Viele dieser Faktoren gipfeln in den Zahlen der Bodenrichtwerte, die sich in selbständigen Gemeinden und dort vor allem in ihren Zentralorten meist besser entwickelten als in ihren eingemeindeten Ortschaften. Dies zeigt eine höhere Attraktivität der Bauflächen in eigenständigen Gemeinden.

Gebietsreform wirkte sich negativ auf Dorfentwicklung aus

Es kann zusammengefasst werden, dass die Gebietsreform, besonders wenn dabei kleine Dörfer zu neuen Großgemeinden zusammengelegt wurden, sich negativ auf die Entwicklung der Dörfer auswirkte. Besonders schlechte Bedingungen hatten vor allem die kleinen Gemeinden, die in deutlich größere Dörfer oder Städte eingemeindet wurden. Das Kräfteverhältnis zwischen den Ortschaften war dann meist sehr ungleich verteilt und oft fehlten ihnen sogar gewählte und damit voll stimmberechtigte Interessensvertreter in den Gemeinderäten.

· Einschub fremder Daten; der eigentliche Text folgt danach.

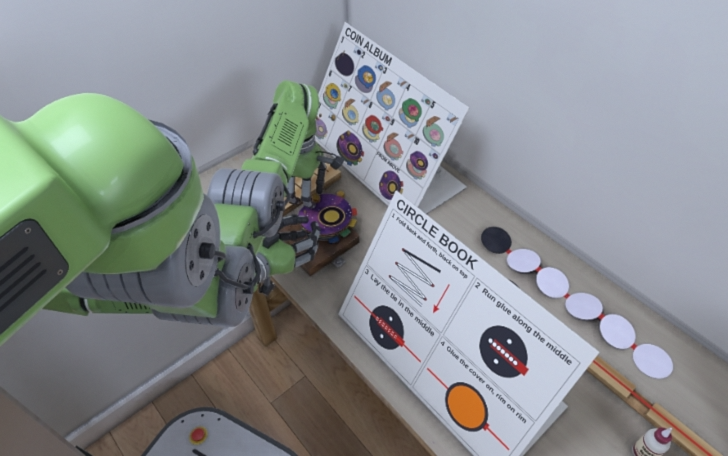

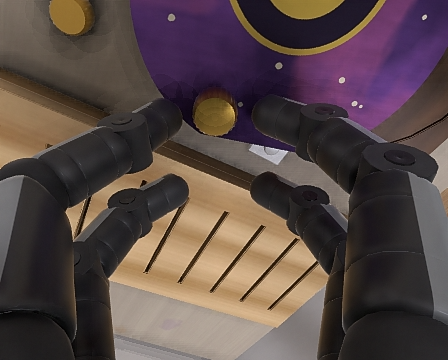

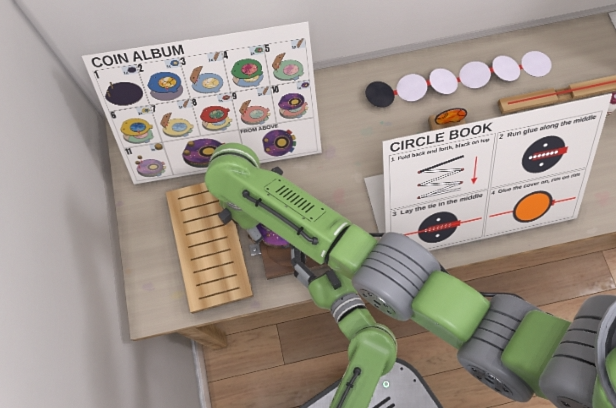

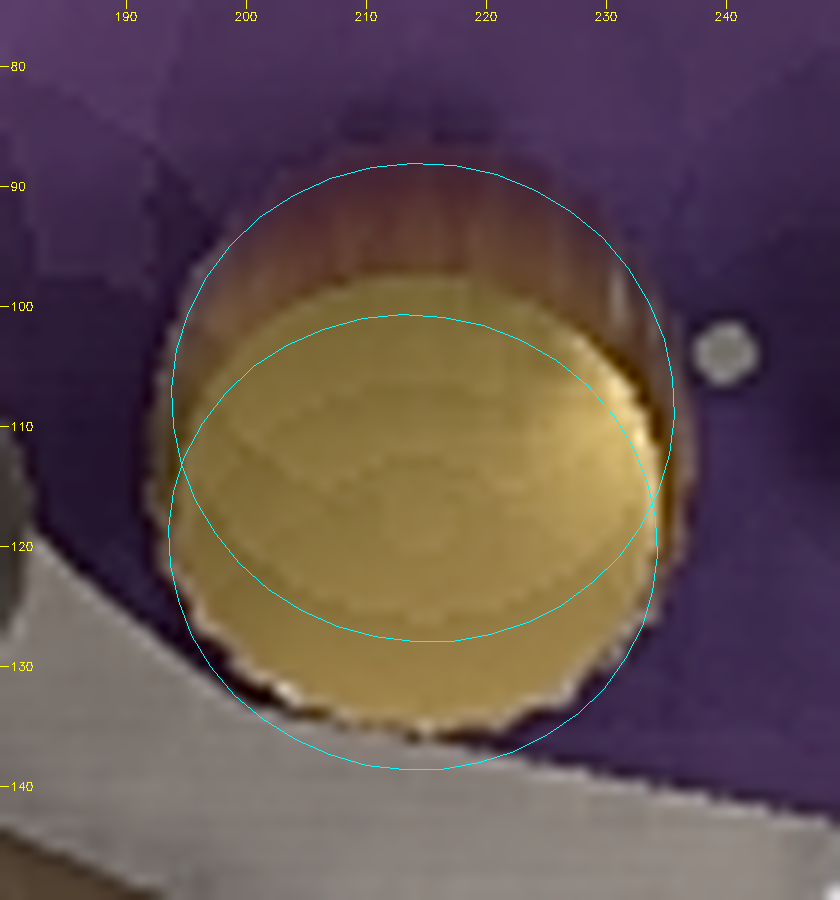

Verwaltungsgemeinschaften geben Engagement vor Ort mehr Raum

Deutlich positiver können die bloße Zusammenschließung von Gemeindeverwaltungen, in Bayern Verwaltungsgemeinschaften genannt, bewertet werden. Bei dieser Reform verblieb in kleinen Gemeinden die eigene kommunalpolitische Vertretung - Bürgermeister, Gemeinderäte und das eigene Rathaus. Auch Zweckverbände bei bestimmten Infrastrukturmaßnahmen sind als positiv und sachdienlich einzuschätzen. All diese Zusammenschlüsse tasten nämlich den Bestand und die identitätsstiftende Kraft einer eigenständigen Gemeinde nicht an.

Dieser hohe Wert eines eigenen und überschaubaren Gestaltungs- und Erfahrungsraumes für das Engagement und den Mitbestimmungswillen seiner Bürger sollte bei künftigen Reformüberlegungen deutlich mehr ins Zentrum gerückt werden als dies bei vergangenen Gebietsreformen geschehen ist.